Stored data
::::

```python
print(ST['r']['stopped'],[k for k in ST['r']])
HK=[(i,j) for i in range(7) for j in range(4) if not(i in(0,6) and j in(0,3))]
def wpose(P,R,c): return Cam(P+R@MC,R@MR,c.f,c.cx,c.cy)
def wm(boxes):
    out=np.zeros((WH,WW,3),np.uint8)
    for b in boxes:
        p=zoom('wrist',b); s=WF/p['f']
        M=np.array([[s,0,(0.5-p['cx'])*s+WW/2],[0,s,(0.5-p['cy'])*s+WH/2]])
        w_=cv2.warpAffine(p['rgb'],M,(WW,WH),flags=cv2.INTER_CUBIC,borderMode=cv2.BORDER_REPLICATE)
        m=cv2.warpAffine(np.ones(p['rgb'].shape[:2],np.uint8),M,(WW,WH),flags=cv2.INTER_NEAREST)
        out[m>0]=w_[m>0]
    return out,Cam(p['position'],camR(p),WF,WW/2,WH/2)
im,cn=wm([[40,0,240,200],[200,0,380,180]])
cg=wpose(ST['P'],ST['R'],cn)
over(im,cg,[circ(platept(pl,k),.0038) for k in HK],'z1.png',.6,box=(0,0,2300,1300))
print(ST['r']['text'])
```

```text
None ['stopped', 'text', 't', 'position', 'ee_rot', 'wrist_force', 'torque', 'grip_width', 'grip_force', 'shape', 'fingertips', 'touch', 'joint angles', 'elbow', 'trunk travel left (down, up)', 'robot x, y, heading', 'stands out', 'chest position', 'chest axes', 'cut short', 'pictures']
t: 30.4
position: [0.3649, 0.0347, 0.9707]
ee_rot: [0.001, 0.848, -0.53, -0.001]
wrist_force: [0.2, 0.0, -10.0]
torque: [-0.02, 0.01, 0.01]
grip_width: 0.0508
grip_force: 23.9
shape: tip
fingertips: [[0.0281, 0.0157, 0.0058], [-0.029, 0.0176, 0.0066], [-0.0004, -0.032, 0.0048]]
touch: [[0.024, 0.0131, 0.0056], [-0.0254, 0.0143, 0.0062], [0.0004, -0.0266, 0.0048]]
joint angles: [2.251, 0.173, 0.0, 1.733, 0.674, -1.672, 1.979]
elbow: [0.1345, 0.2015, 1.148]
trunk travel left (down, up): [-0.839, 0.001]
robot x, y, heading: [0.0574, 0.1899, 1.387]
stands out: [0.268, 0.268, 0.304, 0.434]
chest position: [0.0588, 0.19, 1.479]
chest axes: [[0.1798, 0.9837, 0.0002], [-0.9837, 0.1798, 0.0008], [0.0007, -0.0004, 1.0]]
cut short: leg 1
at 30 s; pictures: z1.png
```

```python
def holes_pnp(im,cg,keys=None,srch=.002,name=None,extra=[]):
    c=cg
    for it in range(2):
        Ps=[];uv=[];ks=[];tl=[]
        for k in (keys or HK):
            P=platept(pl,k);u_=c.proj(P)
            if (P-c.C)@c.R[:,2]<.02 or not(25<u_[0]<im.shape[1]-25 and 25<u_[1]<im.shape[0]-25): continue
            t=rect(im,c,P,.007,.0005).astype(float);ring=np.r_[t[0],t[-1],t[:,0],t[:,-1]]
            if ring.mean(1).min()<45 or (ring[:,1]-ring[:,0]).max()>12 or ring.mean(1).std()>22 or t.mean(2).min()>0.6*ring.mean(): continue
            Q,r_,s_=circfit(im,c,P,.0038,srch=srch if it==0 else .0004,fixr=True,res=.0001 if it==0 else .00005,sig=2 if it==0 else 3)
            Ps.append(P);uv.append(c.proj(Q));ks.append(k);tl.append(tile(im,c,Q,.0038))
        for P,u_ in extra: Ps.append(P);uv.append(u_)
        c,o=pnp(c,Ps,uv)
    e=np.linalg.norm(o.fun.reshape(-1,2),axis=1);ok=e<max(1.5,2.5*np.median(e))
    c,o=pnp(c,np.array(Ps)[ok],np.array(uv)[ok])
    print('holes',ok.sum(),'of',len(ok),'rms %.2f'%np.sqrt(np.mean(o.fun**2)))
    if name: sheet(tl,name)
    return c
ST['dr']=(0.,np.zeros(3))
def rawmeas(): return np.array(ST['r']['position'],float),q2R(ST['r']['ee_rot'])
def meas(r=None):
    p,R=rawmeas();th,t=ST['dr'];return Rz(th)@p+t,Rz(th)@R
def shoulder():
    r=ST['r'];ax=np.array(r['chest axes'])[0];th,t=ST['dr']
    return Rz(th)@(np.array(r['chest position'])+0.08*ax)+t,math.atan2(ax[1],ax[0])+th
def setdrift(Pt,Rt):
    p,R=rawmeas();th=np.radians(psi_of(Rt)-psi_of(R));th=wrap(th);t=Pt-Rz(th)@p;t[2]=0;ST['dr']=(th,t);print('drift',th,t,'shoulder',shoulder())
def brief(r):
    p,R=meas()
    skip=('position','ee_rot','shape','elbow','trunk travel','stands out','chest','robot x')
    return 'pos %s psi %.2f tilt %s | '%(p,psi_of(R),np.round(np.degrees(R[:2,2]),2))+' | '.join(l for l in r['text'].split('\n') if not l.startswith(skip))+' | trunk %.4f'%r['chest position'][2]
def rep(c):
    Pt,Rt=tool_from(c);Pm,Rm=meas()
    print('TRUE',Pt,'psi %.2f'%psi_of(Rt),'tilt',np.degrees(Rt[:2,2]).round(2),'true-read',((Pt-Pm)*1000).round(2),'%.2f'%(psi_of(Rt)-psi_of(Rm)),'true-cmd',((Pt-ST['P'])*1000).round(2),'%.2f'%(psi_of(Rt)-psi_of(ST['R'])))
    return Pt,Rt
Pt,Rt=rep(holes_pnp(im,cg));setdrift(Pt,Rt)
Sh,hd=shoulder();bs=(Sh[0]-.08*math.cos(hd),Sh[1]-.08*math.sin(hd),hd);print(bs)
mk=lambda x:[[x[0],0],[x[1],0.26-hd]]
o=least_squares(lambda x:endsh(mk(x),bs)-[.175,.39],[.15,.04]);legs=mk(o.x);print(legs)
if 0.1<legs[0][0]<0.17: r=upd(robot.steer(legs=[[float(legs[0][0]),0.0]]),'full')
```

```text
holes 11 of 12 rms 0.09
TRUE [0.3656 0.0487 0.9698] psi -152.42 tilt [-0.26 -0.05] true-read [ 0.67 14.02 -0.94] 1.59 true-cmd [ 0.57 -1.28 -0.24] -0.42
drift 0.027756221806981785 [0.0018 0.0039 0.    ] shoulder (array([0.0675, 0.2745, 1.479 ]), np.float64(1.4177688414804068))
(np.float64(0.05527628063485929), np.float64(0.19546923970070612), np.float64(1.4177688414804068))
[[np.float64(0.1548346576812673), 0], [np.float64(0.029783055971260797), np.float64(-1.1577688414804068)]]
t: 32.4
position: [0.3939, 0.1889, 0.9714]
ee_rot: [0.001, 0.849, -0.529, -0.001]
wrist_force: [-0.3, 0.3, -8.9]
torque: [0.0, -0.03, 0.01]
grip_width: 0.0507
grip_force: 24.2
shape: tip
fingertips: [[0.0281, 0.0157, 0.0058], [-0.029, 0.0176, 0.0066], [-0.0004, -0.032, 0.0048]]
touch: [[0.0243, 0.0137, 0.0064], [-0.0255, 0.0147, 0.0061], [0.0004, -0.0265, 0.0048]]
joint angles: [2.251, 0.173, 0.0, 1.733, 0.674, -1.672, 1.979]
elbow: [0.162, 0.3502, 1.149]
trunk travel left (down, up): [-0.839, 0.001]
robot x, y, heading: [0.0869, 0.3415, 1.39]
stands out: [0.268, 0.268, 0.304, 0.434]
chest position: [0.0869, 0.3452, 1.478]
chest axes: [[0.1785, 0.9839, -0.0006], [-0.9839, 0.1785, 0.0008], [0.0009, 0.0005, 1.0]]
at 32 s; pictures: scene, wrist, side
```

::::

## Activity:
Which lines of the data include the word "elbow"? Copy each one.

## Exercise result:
None ['stopped', 'text', 't', 'position', 'ee_rot', 'wrist_force', 'torque', 'grip_width', 'grip_force', 'shape', 'fingertips', 'touch', 'joint angles', 'elbow', 'trunk travel left (down, up)', 'robot x, y, heading', 'stands out', 'chest position', 'chest axes', 'cut short', 'pictures']
elbow: [0.1345, 0.2015, 1.148]
    skip=('position','ee_rot','shape','elbow','trunk travel','stands out','chest','robot x')
elbow: [0.162, 0.3502, 1.149]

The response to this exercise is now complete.